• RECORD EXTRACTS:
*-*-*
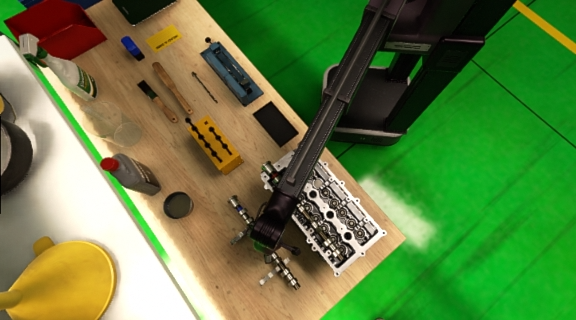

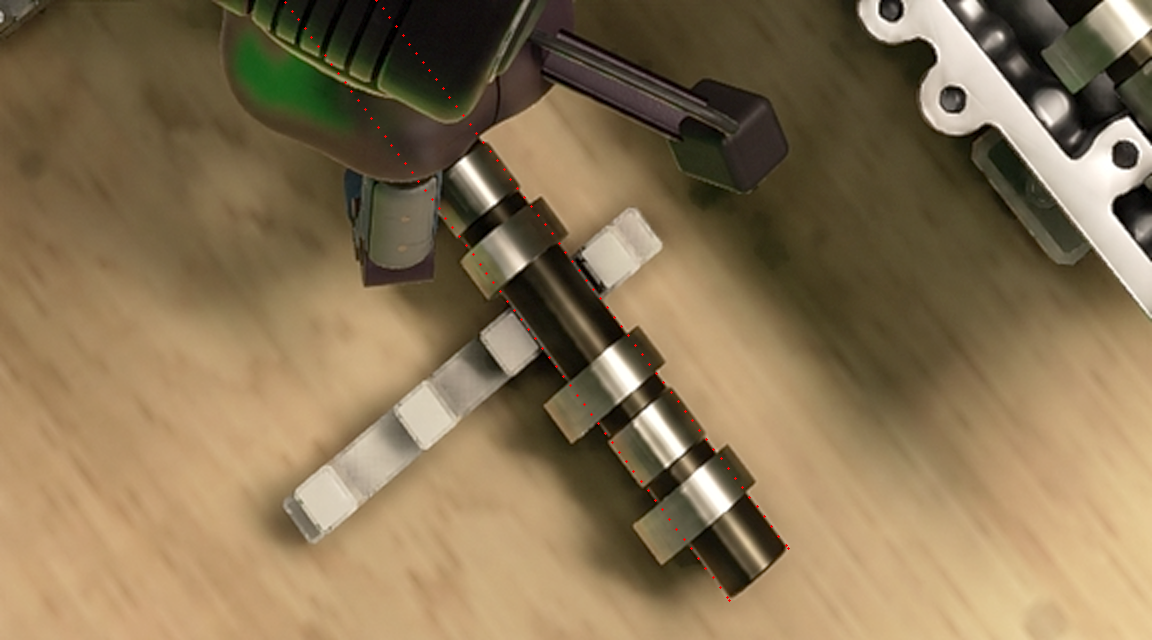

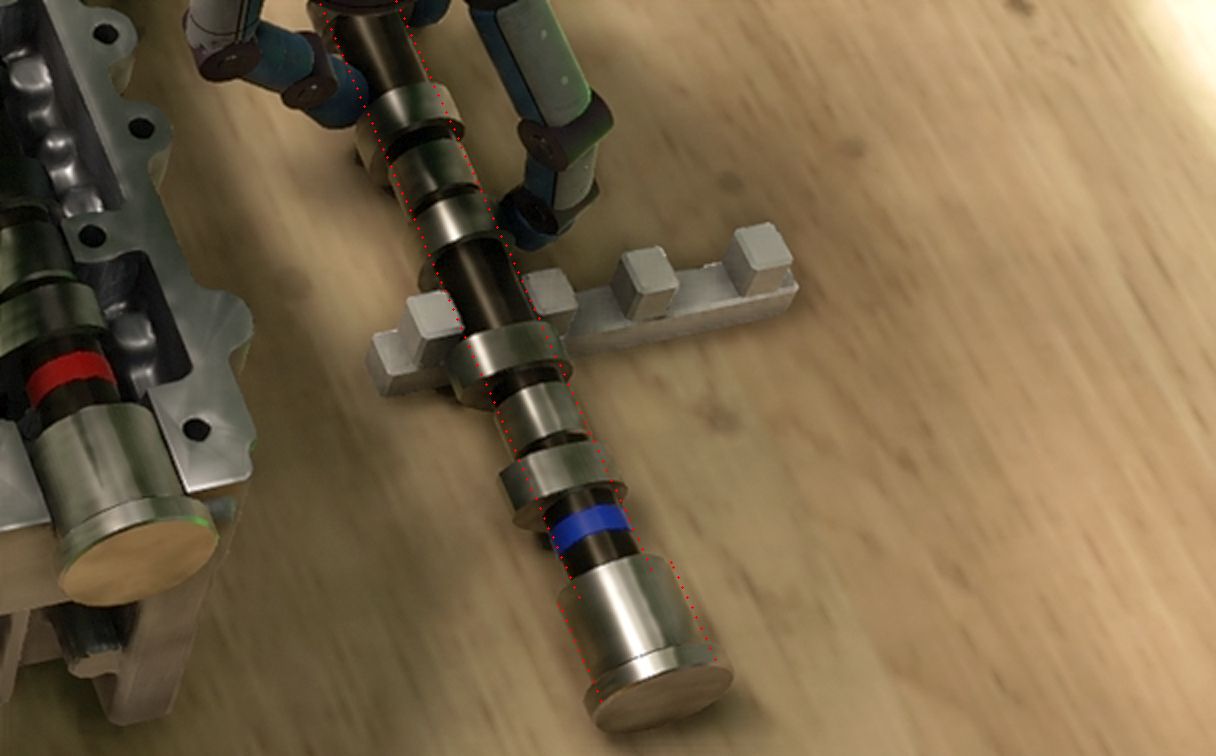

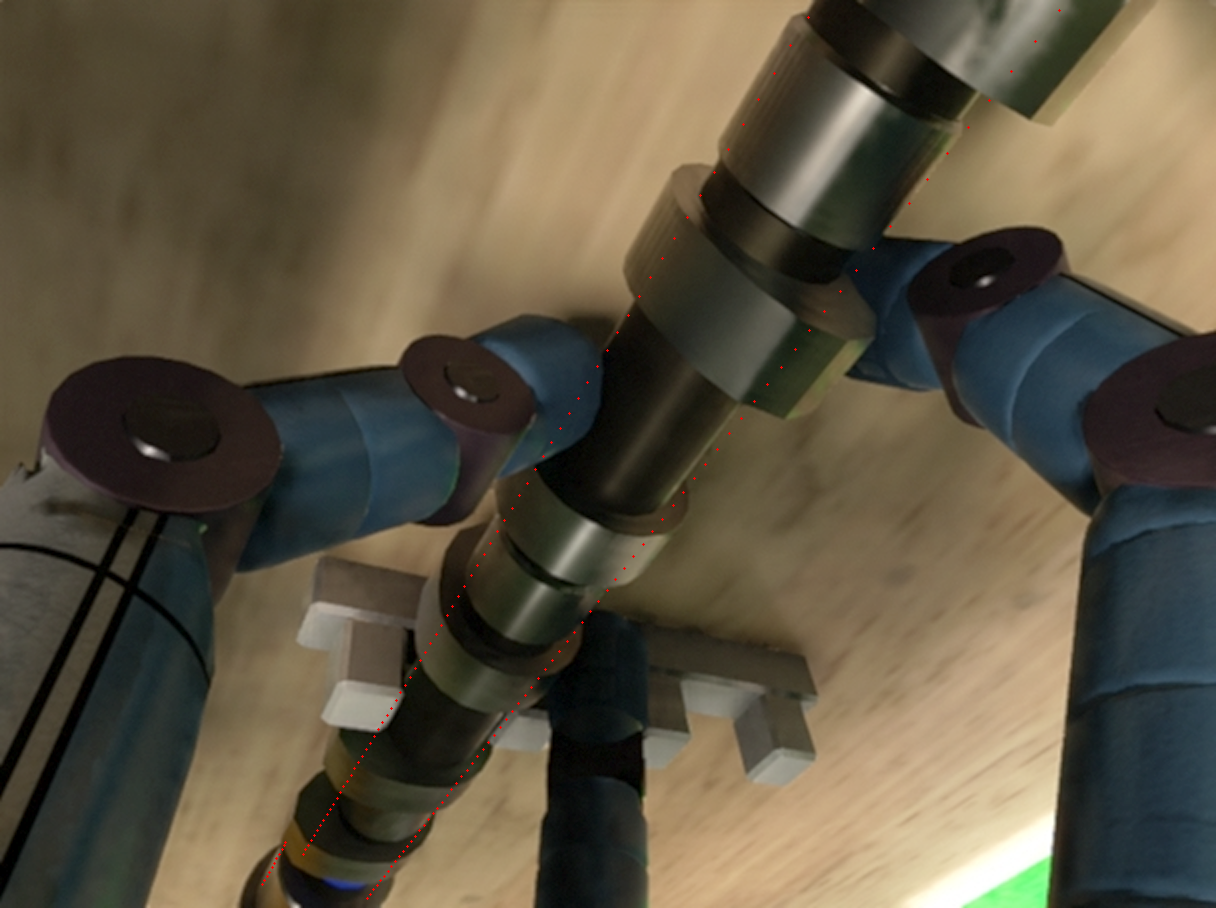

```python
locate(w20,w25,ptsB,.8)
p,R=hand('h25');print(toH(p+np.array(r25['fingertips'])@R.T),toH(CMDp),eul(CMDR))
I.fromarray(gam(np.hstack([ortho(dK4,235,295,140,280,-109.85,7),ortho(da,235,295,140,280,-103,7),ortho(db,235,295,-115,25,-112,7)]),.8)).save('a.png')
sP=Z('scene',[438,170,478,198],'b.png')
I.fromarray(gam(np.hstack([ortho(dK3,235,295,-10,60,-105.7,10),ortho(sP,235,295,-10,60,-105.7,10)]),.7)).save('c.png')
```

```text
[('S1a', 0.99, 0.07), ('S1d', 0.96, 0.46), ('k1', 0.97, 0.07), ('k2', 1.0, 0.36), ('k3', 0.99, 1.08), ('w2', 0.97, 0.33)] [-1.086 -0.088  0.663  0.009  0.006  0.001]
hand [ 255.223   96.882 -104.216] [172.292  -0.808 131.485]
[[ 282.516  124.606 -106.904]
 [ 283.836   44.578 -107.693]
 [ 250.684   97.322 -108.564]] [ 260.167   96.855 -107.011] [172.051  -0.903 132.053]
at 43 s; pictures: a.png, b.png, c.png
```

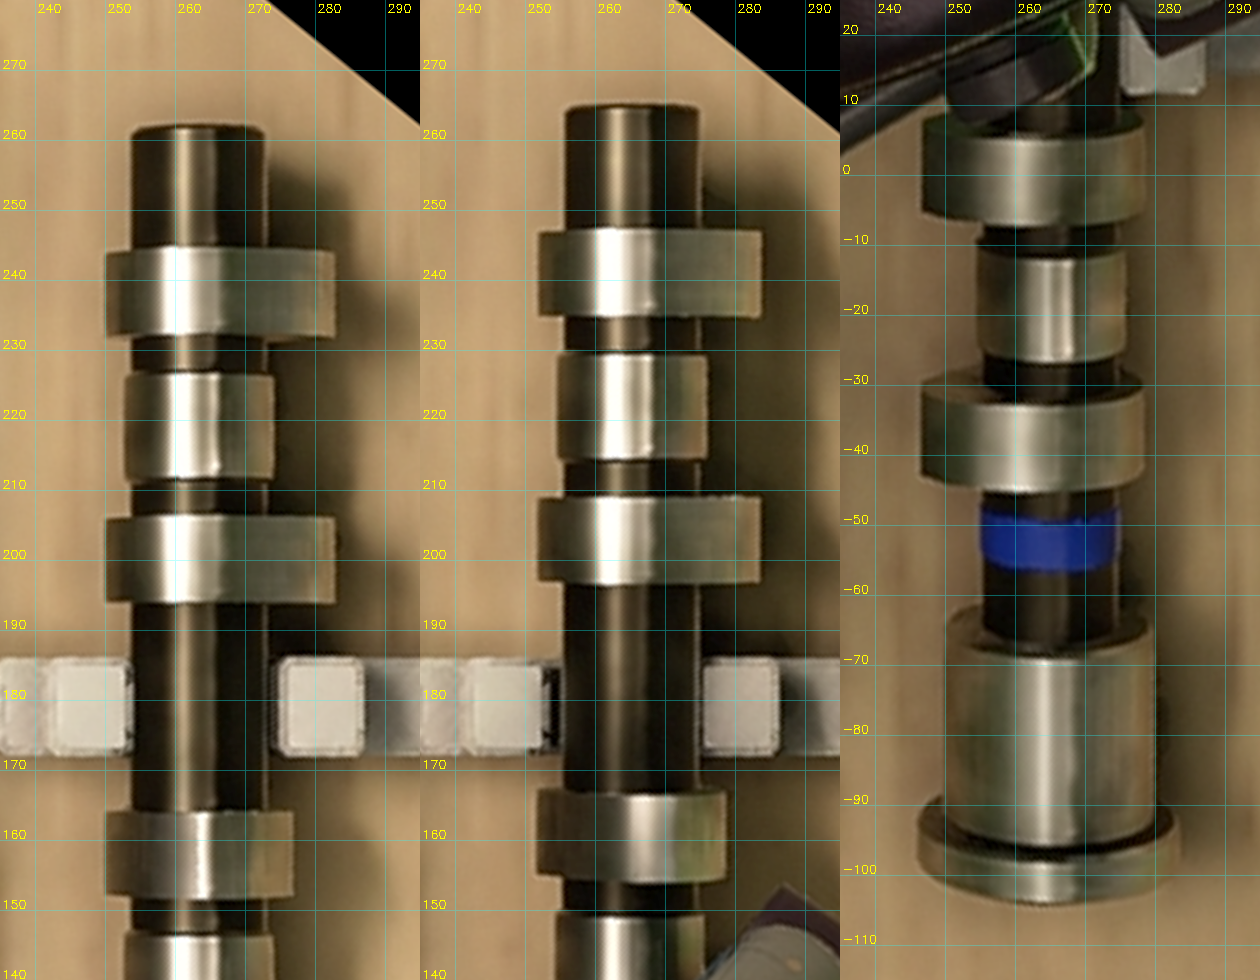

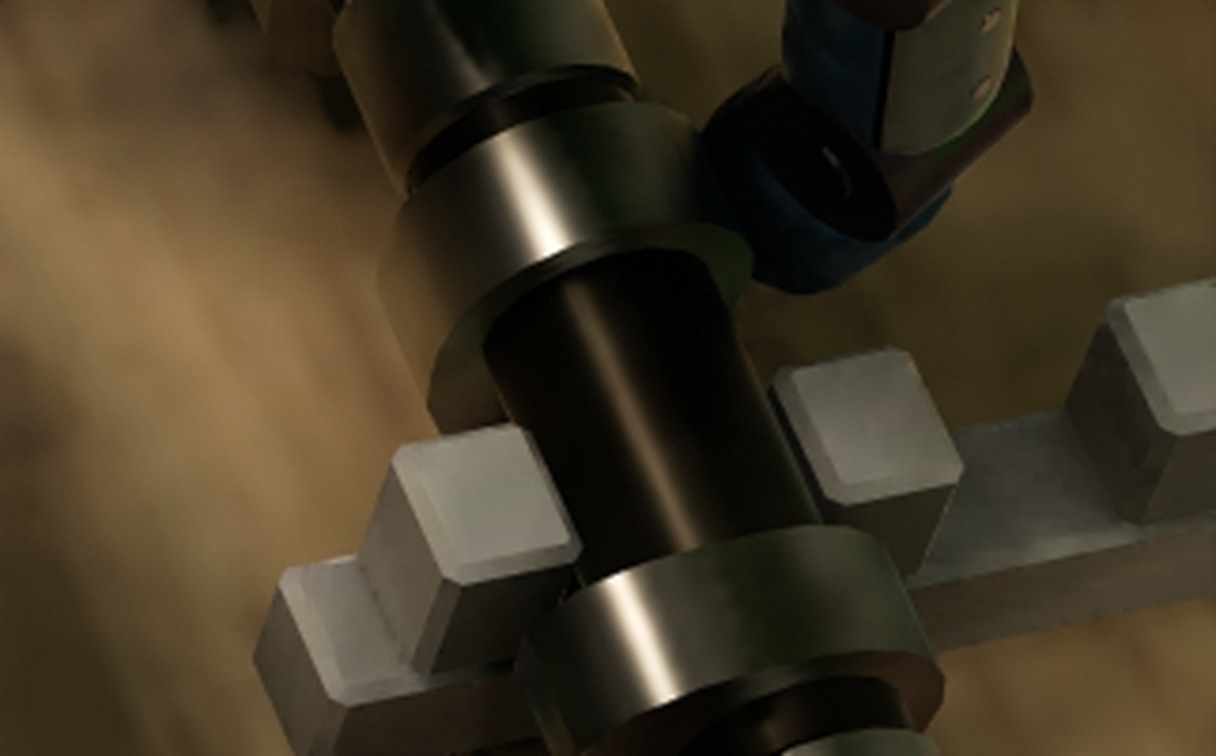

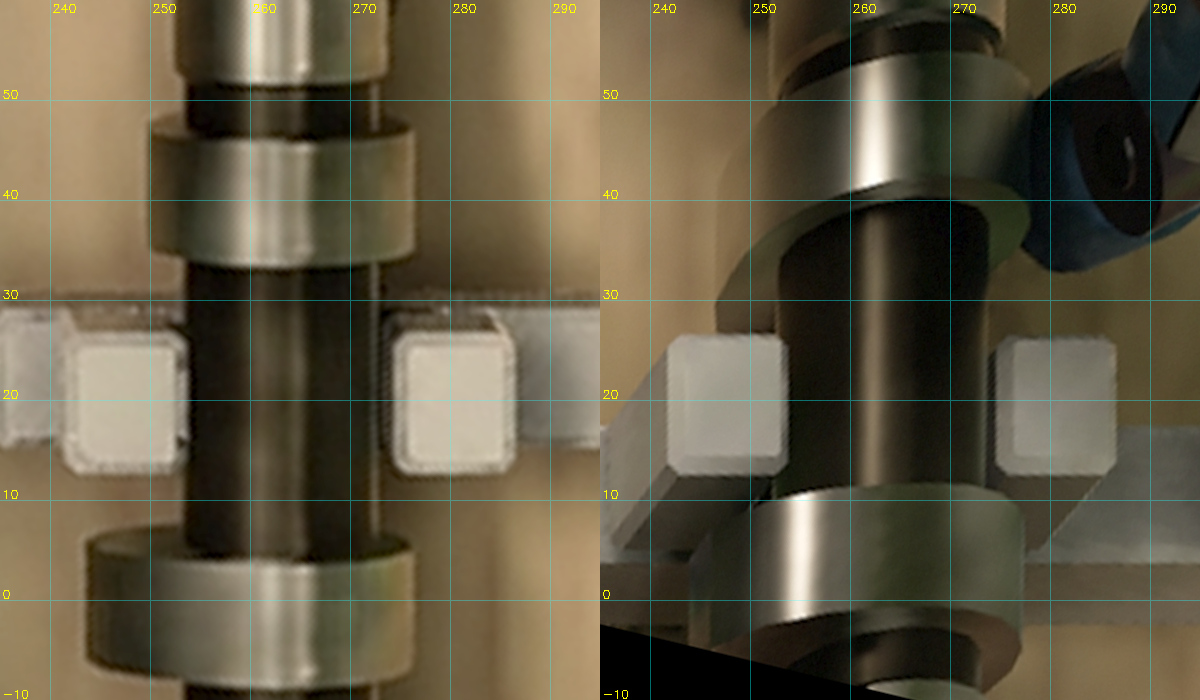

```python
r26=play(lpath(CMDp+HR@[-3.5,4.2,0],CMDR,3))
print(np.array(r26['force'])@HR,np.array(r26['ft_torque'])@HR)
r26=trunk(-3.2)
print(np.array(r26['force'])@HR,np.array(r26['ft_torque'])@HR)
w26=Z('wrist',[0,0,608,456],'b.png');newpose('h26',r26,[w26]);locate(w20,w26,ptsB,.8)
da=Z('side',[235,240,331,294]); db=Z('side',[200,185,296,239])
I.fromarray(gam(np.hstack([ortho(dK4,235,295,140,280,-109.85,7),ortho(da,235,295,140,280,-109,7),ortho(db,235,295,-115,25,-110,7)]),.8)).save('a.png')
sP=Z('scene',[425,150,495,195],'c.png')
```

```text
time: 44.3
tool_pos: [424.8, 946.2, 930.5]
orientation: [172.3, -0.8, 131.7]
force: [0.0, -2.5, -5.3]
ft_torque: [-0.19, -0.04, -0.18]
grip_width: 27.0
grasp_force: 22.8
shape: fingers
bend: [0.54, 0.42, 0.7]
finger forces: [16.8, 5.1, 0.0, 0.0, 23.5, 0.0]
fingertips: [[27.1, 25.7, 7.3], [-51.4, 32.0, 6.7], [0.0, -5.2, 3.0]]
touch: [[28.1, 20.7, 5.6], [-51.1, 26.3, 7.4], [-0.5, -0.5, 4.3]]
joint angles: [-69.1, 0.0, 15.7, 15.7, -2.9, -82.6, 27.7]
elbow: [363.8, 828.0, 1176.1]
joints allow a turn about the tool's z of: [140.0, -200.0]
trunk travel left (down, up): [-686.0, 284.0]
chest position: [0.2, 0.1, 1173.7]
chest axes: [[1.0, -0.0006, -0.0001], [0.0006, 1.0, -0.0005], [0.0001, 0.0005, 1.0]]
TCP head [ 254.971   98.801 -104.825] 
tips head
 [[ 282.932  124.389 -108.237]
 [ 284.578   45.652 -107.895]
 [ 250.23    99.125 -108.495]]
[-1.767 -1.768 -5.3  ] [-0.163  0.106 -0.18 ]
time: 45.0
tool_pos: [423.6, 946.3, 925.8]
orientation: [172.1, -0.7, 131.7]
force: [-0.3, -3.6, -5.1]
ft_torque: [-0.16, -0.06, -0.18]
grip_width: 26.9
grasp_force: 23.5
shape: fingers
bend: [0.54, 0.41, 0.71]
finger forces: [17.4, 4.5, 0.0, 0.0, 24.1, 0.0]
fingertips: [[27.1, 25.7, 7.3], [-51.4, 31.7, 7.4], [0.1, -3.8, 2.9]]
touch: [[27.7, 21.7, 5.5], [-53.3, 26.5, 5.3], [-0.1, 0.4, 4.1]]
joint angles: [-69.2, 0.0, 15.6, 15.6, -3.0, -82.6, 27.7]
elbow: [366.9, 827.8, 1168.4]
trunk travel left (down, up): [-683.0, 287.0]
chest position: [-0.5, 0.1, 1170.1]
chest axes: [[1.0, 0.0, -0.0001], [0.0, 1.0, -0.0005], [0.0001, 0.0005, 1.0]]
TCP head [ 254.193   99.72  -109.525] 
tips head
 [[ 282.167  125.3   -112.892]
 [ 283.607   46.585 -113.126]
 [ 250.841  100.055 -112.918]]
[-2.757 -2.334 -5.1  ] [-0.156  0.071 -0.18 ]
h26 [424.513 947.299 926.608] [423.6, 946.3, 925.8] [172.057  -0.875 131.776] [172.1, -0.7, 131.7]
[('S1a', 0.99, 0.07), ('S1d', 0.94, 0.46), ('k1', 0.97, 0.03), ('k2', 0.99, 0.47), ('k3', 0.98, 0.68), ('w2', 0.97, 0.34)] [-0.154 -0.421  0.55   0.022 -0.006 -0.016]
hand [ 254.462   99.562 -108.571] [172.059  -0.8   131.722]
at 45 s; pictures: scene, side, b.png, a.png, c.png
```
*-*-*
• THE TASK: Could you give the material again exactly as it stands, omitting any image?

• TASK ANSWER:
```python
locate(w20,w25,ptsB,.8)
p,R=hand('h25');print(toH(p+np.array(r25['fingertips'])@R.T),toH(CMDp),eul(CMDR))
I.fromarray(gam(np.hstack([ortho(dK4,235,295,140,280,-109.85,7),ortho(da,235,295,140,280,-103,7),ortho(db,235,295,-115,25,-112,7)]),.8)).save('a.png')
sP=Z('scene',[438,170,478,198],'b.png')
I.fromarray(gam(np.hstack([ortho(dK3,235,295,-10,60,-105.7,10),ortho(sP,235,295,-10,60,-105.7,10)]),.7)).save('c.png')
```

```text
[('S1a', 0.99, 0.07), ('S1d', 0.96, 0.46), ('k1', 0.97, 0.07), ('k2', 1.0, 0.36), ('k3', 0.99, 1.08), ('w2', 0.97, 0.33)] [-1.086 -0.088  0.663  0.009  0.006  0.001]
hand [ 255.223   96.882 -104.216] [172.292  -0.808 131.485]
[[ 282.516  124.606 -106.904]
 [ 283.836   44.578 -107.693]
 [ 250.684   97.322 -108.564]] [ 260.167   96.855 -107.011] [172.051  -0.903 132.053]
at 43 s; pictures: a.png, b.png, c.png
```




```python
r26=play(lpath(CMDp+HR@[-3.5,4.2,0],CMDR,3))
print(np.array(r26['force'])@HR,np.array(r26['ft_torque'])@HR)
r26=trunk(-3.2)
print(np.array(r26['force'])@HR,np.array(r26['ft_torque'])@HR)
w26=Z('wrist',[0,0,608,456],'b.png');newpose('h26',r26,[w26]);locate(w20,w26,ptsB,.8)
da=Z('side',[235,240,331,294]); db=Z('side',[200,185,296,239])
I.fromarray(gam(np.hstack([ortho(dK4,235,295,140,280,-109.85,7),ortho(da,235,295,140,280,-109,7),ortho(db,235,295,-115,25,-110,7)]),.8)).save('a.png')
sP=Z('scene',[425,150,495,195],'c.png')
```

```text
time: 44.3
tool_pos: [424.8, 946.2, 930.5]
orientation: [172.3, -0.8, 131.7]
force: [0.0, -2.5, -5.3]
ft_torque: [-0.19, -0.04, -0.18]
grip_width: 27.0
grasp_force: 22.8
shape: fingers
bend: [0.54, 0.42, 0.7]
finger forces: [16.8, 5.1, 0.0, 0.0, 23.5, 0.0]
fingertips: [[27.1, 25.7, 7.3], [-51.4, 32.0, 6.7], [0.0, -5.2, 3.0]]
touch: [[28.1, 20.7, 5.6], [-51.1, 26.3, 7.4], [-0.5, -0.5, 4.3]]
joint angles: [-69.1, 0.0, 15.7, 15.7, -2.9, -82.6, 27.7]
elbow: [363.8, 828.0, 1176.1]
joints allow a turn about the tool's z of: [140.0, -200.0]
trunk travel left (down, up): [-686.0, 284.0]
chest position: [0.2, 0.1, 1173.7]
chest axes: [[1.0, -0.0006, -0.0001], [0.0006, 1.0, -0.0005], [0.0001, 0.0005, 1.0]]
TCP head [ 254.971   98.801 -104.825] 
tips head
 [[ 282.932  124.389 -108.237]
 [ 284.578   45.652 -107.895]
 [ 250.23    99.125 -108.495]]
[-1.767 -1.768 -5.3  ] [-0.163  0.106 -0.18 ]
time: 45.0
tool_pos: [423.6, 946.3, 925.8]
orientation: [172.1, -0.7, 131.7]
force: [-0.3, -3.6, -5.1]
ft_torque: [-0.16, -0.06, -0.18]
grip_width: 26.9
grasp_force: 23.5
shape: fingers
bend: [0.54, 0.41, 0.71]
finger forces: [17.4, 4.5, 0.0, 0.0, 24.1, 0.0]
fingertips: [[27.1, 25.7, 7.3], [-51.4, 31.7, 7.4], [0.1, -3.8, 2.9]]
touch: [[27.7, 21.7, 5.5], [-53.3, 26.5, 5.3], [-0.1, 0.4, 4.1]]
joint angles: [-69.2, 0.0, 15.6, 15.6, -3.0, -82.6, 27.7]
elbow: [366.9, 827.8, 1168.4]
trunk travel left (down, up): [-683.0, 287.0]
chest position: [-0.5, 0.1, 1170.1]
chest axes: [[1.0, 0.0, -0.0001], [0.0, 1.0, -0.0005], [0.0001, 0.0005, 1.0]]
TCP head [ 254.193   99.72  -109.525] 
tips head
 [[ 282.167  125.3   -112.892]
 [ 283.607   46.585 -113.126]
 [ 250.841  100.055 -112.918]]
[-2.757 -2.334 -5.1  ] [-0.156  0.071 -0.18 ]
h26 [424.513 947.299 926.608] [423.6, 946.3, 925.8] [172.057  -0.875 131.776] [172.1, -0.7, 131.7]
[('S1a', 0.99, 0.07), ('S1d', 0.94, 0.46), ('k1', 0.97, 0.03), ('k2', 0.99, 0.47), ('k3', 0.98, 0.68), ('w2', 0.97, 0.34)] [-0.154 -0.421  0.55   0.022 -0.006 -0.016]
hand [ 254.462   99.562 -108.571] [172.059  -0.8   131.722]
at 45 s; pictures: scene, side, b.png, a.png, c.png
```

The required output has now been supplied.